What Is Integration? began a quote series from Education for Human Flourishing: A Christian Perspective* (Paul D. Spears and Steven R. Loomis, InterVarsity Press, 2009). Below’s a section from Chapter 1 where Spears and Loomis establish their understanding of biblical anthropology.
We have argued that human beings are composed of a material body and an immaterial soul, and that the soul directs the body’s actions ultimately through its rational capacities. The development of these rational capacities through a life of study most effectively allows humans to pursue excellence, by which we mean actions that best enable them to obtain their most proper state. Through education, we are able to understand who we are and how to seek our proper end, which ultimately leads to our happiness.
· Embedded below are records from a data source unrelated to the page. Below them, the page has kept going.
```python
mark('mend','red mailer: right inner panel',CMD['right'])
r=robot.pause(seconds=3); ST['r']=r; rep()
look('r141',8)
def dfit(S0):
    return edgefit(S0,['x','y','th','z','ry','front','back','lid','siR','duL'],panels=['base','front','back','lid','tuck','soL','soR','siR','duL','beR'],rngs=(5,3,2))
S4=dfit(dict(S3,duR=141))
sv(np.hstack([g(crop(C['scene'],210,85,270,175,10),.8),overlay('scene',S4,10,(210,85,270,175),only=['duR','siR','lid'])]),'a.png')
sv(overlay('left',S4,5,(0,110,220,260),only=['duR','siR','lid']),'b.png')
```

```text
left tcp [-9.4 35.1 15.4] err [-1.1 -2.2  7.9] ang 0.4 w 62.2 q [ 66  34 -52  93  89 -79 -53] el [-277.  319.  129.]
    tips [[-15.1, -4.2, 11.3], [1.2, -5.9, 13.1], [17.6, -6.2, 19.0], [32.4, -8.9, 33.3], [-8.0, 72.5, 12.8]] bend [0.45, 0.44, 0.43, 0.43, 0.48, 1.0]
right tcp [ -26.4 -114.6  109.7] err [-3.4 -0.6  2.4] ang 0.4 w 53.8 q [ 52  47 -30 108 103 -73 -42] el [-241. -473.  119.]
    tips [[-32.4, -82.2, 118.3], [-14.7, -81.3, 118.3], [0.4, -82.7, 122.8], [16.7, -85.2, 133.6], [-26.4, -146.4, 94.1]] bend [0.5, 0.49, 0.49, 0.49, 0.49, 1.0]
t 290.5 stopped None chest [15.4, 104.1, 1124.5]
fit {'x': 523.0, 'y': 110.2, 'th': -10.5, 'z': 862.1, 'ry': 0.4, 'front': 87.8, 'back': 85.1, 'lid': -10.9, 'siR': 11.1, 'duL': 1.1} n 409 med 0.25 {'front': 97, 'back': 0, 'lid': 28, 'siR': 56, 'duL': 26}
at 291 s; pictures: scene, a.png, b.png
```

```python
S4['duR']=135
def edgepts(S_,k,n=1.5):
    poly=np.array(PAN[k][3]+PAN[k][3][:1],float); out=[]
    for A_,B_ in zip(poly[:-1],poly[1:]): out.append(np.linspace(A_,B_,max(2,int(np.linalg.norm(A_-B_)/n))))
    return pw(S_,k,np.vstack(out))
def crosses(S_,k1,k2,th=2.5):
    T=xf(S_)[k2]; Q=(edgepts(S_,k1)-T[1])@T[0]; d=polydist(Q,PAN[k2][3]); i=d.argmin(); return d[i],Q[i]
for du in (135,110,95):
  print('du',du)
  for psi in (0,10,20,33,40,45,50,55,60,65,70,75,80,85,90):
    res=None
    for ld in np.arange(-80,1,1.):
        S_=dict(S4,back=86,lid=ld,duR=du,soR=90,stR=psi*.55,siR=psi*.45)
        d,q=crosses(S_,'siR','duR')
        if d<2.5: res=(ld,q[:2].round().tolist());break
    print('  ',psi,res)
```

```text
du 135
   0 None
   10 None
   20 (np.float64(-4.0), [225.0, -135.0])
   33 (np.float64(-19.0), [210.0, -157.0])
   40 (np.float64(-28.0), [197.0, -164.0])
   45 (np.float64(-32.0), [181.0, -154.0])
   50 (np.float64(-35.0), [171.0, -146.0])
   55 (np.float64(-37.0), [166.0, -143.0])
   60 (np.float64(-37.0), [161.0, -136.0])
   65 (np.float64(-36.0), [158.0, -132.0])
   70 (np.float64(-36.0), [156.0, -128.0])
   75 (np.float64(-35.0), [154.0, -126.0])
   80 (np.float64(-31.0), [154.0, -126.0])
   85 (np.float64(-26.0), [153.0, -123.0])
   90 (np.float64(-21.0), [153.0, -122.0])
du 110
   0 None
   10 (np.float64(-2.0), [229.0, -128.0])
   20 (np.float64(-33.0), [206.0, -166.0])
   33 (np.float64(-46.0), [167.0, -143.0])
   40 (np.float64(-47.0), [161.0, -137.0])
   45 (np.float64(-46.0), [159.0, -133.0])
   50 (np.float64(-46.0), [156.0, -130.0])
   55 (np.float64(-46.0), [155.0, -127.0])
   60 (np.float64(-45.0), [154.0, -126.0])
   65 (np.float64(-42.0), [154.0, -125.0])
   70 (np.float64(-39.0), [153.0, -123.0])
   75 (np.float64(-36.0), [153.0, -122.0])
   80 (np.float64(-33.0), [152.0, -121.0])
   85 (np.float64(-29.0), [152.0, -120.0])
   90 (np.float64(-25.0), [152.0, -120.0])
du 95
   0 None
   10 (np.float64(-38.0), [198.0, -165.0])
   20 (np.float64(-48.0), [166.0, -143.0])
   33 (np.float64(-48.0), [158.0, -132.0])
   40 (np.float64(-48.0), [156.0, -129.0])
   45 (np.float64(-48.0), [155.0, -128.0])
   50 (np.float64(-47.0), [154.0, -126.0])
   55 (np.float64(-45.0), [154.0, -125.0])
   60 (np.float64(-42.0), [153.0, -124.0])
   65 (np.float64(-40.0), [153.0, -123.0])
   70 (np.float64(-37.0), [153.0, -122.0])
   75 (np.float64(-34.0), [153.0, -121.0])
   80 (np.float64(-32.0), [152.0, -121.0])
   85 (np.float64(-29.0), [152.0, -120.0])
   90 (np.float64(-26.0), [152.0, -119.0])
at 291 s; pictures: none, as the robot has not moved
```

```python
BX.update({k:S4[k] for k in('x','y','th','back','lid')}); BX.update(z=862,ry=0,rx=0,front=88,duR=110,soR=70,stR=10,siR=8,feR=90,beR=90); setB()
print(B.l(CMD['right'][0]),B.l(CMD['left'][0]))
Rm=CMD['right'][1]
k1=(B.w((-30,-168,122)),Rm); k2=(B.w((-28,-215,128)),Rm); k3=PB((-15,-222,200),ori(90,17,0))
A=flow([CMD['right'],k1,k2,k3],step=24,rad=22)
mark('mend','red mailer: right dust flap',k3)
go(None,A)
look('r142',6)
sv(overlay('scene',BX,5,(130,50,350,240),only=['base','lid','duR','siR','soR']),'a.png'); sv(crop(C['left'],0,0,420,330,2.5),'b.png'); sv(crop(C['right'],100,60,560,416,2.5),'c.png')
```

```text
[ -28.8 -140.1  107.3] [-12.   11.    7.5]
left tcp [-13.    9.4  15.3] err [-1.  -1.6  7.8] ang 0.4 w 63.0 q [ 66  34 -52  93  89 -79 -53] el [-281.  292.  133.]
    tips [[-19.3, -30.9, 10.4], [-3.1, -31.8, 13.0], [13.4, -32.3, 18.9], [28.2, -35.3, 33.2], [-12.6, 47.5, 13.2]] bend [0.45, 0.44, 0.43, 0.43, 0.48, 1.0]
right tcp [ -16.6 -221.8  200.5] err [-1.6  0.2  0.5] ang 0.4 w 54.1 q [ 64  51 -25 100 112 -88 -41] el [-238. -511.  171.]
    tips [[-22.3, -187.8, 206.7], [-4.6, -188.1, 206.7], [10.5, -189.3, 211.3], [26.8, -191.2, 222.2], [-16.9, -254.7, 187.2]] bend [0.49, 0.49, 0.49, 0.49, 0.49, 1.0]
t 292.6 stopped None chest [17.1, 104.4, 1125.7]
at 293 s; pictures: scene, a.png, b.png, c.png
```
When we think about the life of study and how it can increase our own and our students’ happiness, this resonates with us as educators. Giving others the opportunity to become happy is a rewarding experience.
In a limited sense teleology can enable us to help ourselves and others be more satisfied with our current existence. However, classical teleologies are constrained by a limited viewpoint, that is, from a human perspective alone. Classical teleology is eminently superior to a physicalist view of human beings; however, compared to a robust Christian theological anthropology, it falls far short. — p. 64.
Questions to ponder: Spears and Loomis contend for the foundational role of theology in the anthropology needed to engage educational pedagogy and curricular paradigms. Do you agree? How does your anthropology align (or overlap) with the one the authors advance?